Komisi I F-PKB soal Kesejahteraan TNI-Polri: Terlihat Memang Ada Kesenjangan

Rahel Narda Chaterine - detikNews
Kamis, 03 Sep 2020 20:29 WIB
Abdul Kadir Karding
Abdul Kadir Karding (Andhika Prasetia/detikcom)
Jakarta -

Anggota Komisi I DPR RI dari Fraksi PKB, Abdul Kadir Karding, turut berbicara mengenai kesejahteraan TNI-Polri. Dia melihat memang ada kesenjangan kesejahteraan antara TNI-Polri yang kerap menjadi pemicu persoalan di antara keduanya.

"Saya sih berpendapat seperti itu sejak awal bahwa ada kejadian-kejadian antara polisi dan tentara ini lebih pada akar masalahnya, substansinya itu pada kesenjangan pada kecemburuan," kata Karding saat dihubungi pada Kamis (3/9/2020).

Menurut Karding, anggota TNI beranggapan memiliki tugas dan proses pelatihan yang sama dengan aparat di kepolisian. Namun kesejahteraan di antara dua instansi itu tampak berbeda.

"Jadi kan... mereka berpikirnya begini, 'sama-sama aparat negara kami sama-sama latihannya sama, waktu latihannya sama, waktu sekolahnya sama', tetapi pangkat sama di jajaran masing-masing tetapi kesejahteraan mereka terlihat oleh mata itu memang senjang," tutur Karding.

Karding mengatakan kesejahteraan di lingkungan TNI harus diperbaiki.
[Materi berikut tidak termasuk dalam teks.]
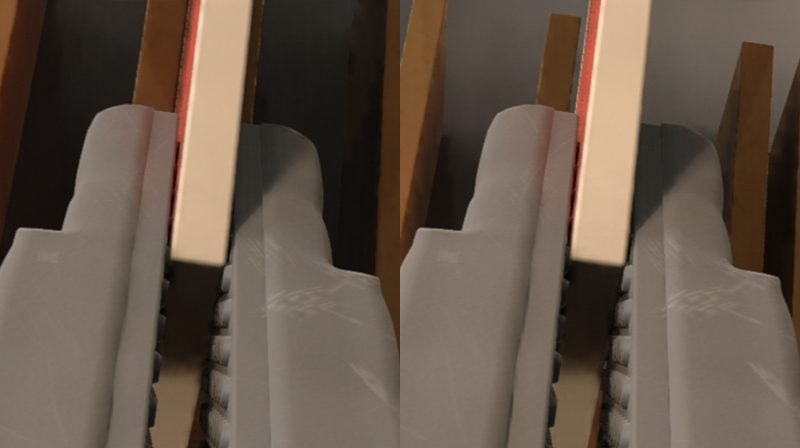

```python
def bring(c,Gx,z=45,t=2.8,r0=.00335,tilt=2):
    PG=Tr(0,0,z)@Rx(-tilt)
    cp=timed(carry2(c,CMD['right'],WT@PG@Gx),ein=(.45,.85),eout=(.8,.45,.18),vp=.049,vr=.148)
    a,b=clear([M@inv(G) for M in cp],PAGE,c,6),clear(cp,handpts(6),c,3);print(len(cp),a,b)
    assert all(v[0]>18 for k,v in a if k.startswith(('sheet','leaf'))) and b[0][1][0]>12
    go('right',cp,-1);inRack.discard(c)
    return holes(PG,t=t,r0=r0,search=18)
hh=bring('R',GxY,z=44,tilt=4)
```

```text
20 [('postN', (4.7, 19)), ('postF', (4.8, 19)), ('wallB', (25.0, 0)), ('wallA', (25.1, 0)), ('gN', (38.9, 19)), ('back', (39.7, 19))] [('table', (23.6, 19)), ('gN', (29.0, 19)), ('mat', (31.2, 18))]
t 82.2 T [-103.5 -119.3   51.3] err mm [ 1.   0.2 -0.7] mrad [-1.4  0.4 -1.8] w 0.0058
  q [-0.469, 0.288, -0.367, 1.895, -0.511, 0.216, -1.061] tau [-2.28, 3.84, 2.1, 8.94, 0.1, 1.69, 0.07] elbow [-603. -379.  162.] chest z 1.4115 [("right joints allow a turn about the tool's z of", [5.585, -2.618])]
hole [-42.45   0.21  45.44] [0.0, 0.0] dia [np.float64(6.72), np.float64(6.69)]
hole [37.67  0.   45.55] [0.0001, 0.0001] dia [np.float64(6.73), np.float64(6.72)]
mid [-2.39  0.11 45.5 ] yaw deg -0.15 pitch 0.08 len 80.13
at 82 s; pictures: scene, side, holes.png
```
Sebab, menurutnya, hal itu yang menjadi masalah utama persoalan yang terjadi antara TNI dan Polri.

"Oleh karena itu, suka tidak suka, mau tidak mau kita harus memperbaiki kesejahteraan daripada teman kita yang ada di TNI tersebut. Itu akar masalah utamanya," ujar Karding.

Kader PKB ini menilai jika TNI mendapatkan kesejahteraan yang setara dengan Polri, maka persoalan di antara dua instansi tersebut memiliki peluang kecil untuk terjadi.
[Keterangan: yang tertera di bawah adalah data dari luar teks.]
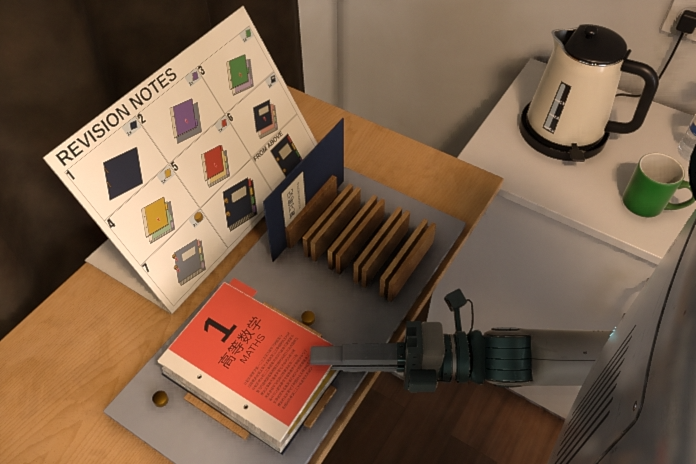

"Kalau sama-sama sejahtera antara TNI dan tentara kemungkinan kejadian seperti ini tuh tidak mudah terjadi atau mungkin kecil kemungkinan terjadi," ujar Karding.
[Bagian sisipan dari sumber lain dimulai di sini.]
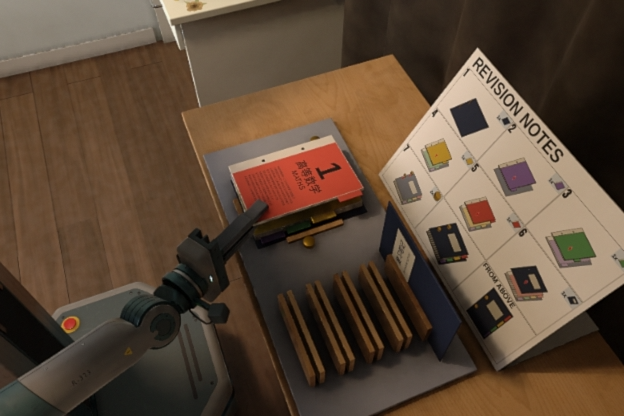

Sebelumnya, perihal kesejahteraan prajurit TNI diangkat dalam rapat kerja Komisi I DPR dengan Kementerian Pertahanan. Anggota Komisi I DPR Sukamta menilai kecemburuan prajurit TNI terkait kesejahteraan institusi lain kerap jadi pemicu keributan.

Sukamta awalnya bicara soal keprihatinannya terhadap kesejahteraan prajurit TNI dalam rapat kerja dengan Kementerian Pertahanan, Rabu (2/9) kemarin. Wamenhan Sakti Wahyu Trenggono menanggapi Sukamta dengan menyatakan dia pun menangis jika melihat kesejahteraan prajurit TNI.

"Karena ini rapat terbuka, saya tentu enggak bisa menjawab dengan secara terbuka, karena nanti menyangkut hal-hal yang sifatnya sensitif. Tapi saya setuju, saya pun menangis, Pak, sama seperti Bapak, begitu saya masuk ditugaskan Pak Presiden membantu Pak Prabowo," ujarnya.